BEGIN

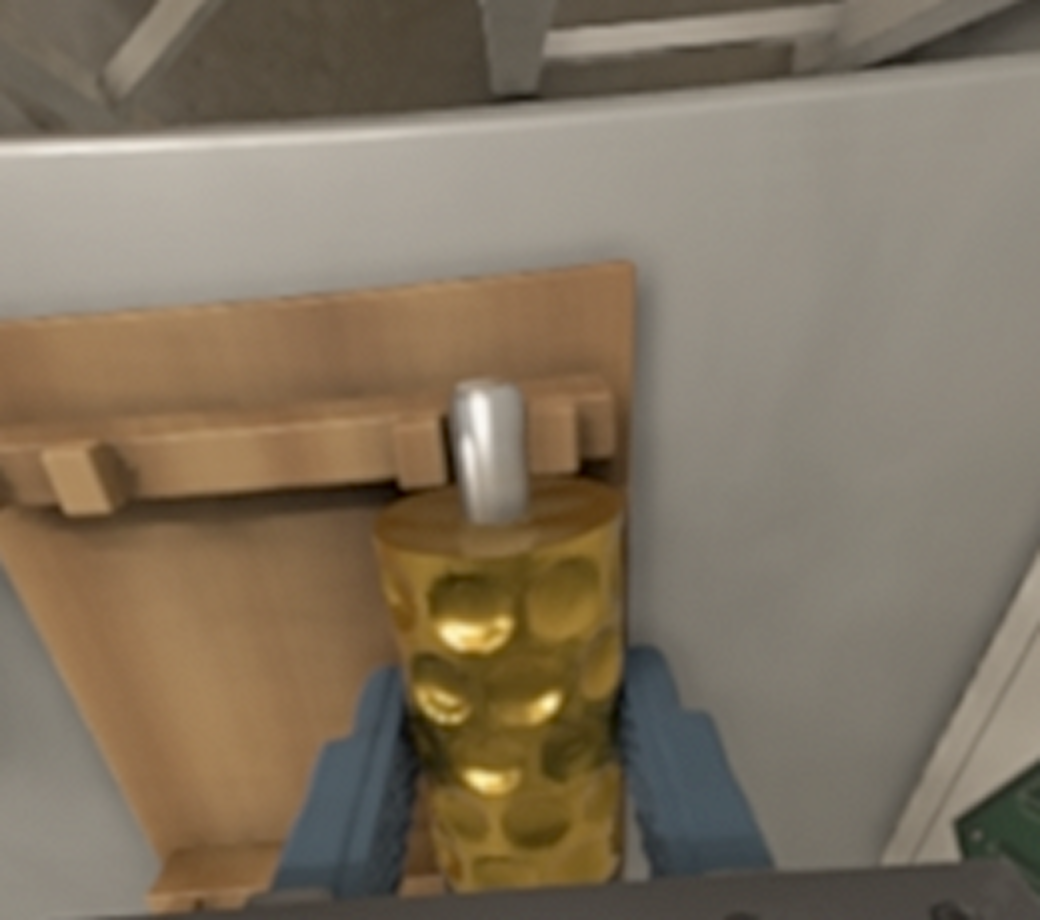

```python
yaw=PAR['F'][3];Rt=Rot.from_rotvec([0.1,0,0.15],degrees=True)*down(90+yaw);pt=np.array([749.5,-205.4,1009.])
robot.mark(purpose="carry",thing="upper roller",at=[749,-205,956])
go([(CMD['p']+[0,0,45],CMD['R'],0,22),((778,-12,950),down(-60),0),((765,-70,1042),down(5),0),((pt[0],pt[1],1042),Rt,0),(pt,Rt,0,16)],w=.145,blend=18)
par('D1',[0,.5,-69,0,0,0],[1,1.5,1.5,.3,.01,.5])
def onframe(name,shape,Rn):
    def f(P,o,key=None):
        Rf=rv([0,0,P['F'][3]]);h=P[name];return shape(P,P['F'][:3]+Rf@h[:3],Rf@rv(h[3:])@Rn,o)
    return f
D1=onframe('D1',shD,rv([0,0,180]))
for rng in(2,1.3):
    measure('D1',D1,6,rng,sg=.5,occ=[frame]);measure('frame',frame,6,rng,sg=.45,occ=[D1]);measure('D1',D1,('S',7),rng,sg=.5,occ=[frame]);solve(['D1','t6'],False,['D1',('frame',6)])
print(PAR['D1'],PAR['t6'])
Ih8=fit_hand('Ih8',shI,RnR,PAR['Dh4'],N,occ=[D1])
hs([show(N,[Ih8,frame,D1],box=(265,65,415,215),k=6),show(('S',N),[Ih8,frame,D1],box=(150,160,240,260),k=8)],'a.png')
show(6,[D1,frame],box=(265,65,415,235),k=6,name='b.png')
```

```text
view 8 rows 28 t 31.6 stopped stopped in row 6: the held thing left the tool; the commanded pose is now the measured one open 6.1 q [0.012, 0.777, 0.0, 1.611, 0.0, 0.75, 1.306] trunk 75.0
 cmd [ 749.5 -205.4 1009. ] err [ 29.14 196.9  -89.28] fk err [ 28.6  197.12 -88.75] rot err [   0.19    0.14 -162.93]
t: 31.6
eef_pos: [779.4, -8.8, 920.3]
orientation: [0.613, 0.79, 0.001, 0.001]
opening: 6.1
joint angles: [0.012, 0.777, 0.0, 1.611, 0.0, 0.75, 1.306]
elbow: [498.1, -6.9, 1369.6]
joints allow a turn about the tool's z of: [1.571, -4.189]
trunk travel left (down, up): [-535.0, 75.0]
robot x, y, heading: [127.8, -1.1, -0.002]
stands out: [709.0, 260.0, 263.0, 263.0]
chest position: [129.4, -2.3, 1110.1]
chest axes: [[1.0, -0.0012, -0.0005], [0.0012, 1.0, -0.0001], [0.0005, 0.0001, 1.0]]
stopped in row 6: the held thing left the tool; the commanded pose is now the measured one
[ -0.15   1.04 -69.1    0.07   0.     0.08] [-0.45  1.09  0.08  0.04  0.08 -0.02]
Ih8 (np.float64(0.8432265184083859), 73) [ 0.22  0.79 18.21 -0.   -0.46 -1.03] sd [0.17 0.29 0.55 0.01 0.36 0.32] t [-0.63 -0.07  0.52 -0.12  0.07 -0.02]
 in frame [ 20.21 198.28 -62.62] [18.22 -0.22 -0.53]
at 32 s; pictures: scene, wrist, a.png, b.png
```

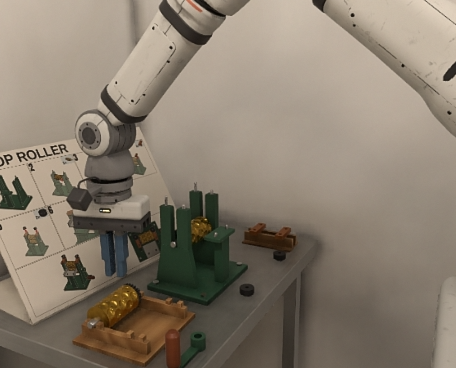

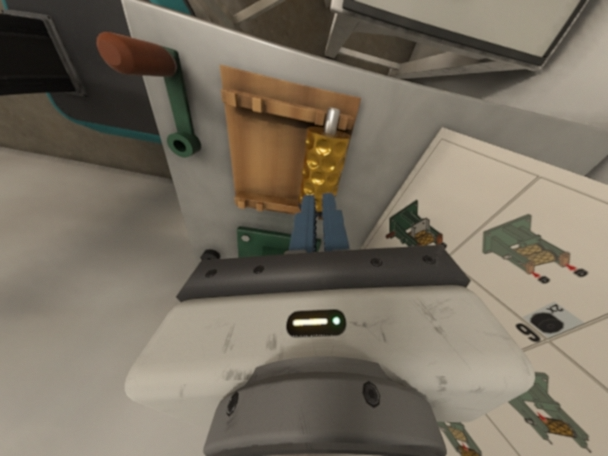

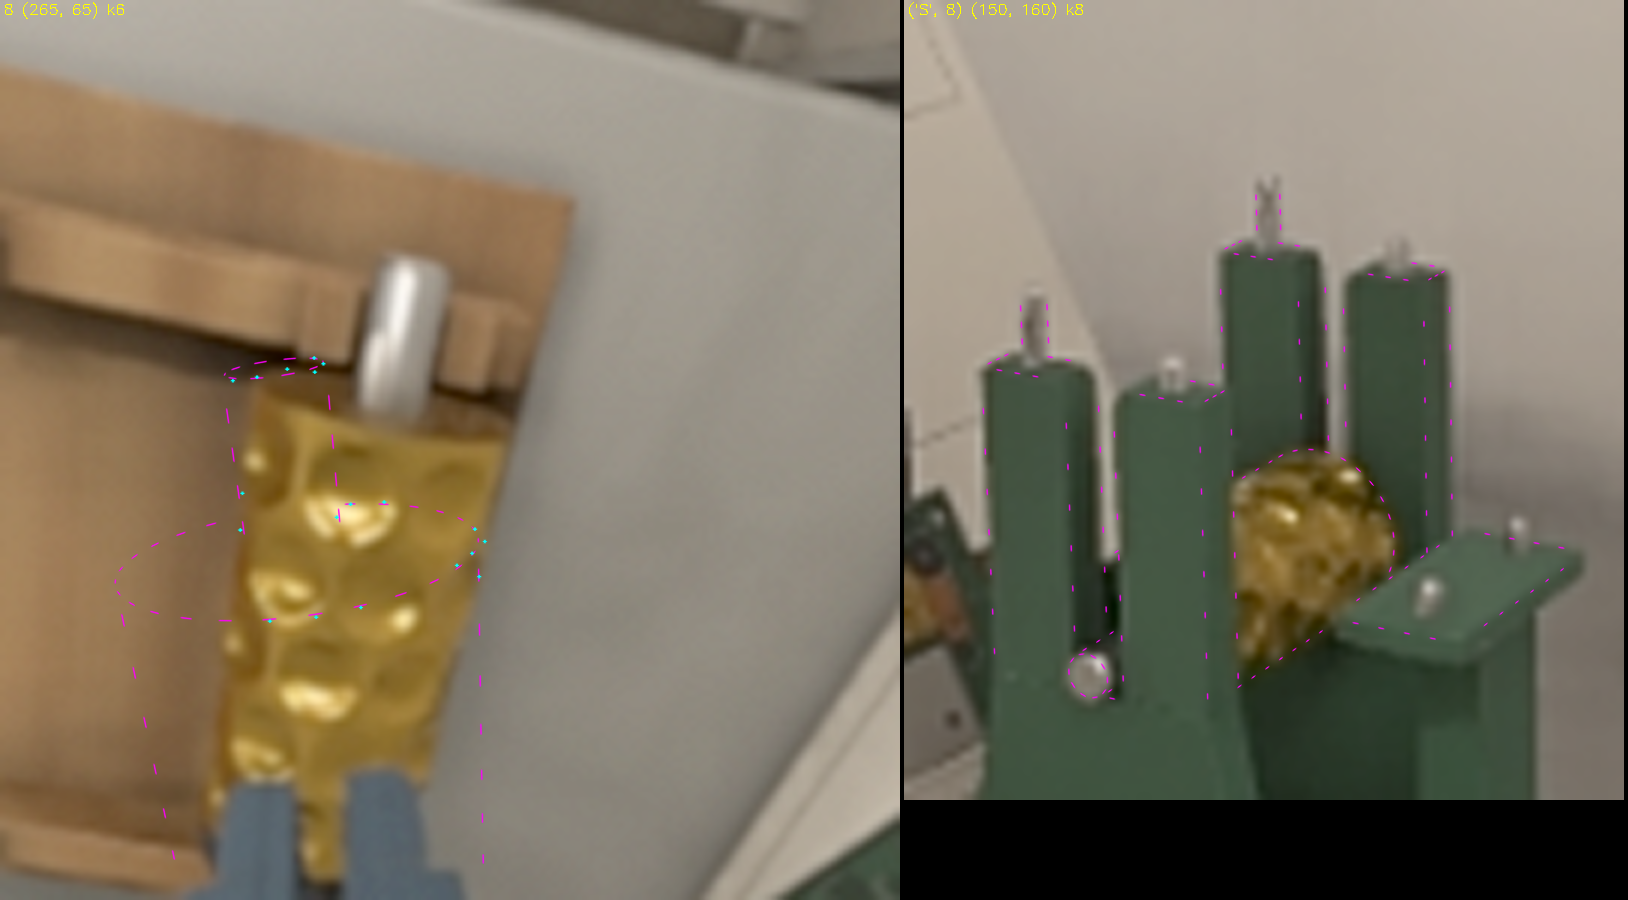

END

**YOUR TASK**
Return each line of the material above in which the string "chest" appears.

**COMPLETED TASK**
chest position: [129.4, -2.3, 1110.1]
chest axes: [[1.0, -0.0012, -0.0005], [0.0012, 1.0, -0.0001], [0.0005, 0.0001, 1.0]]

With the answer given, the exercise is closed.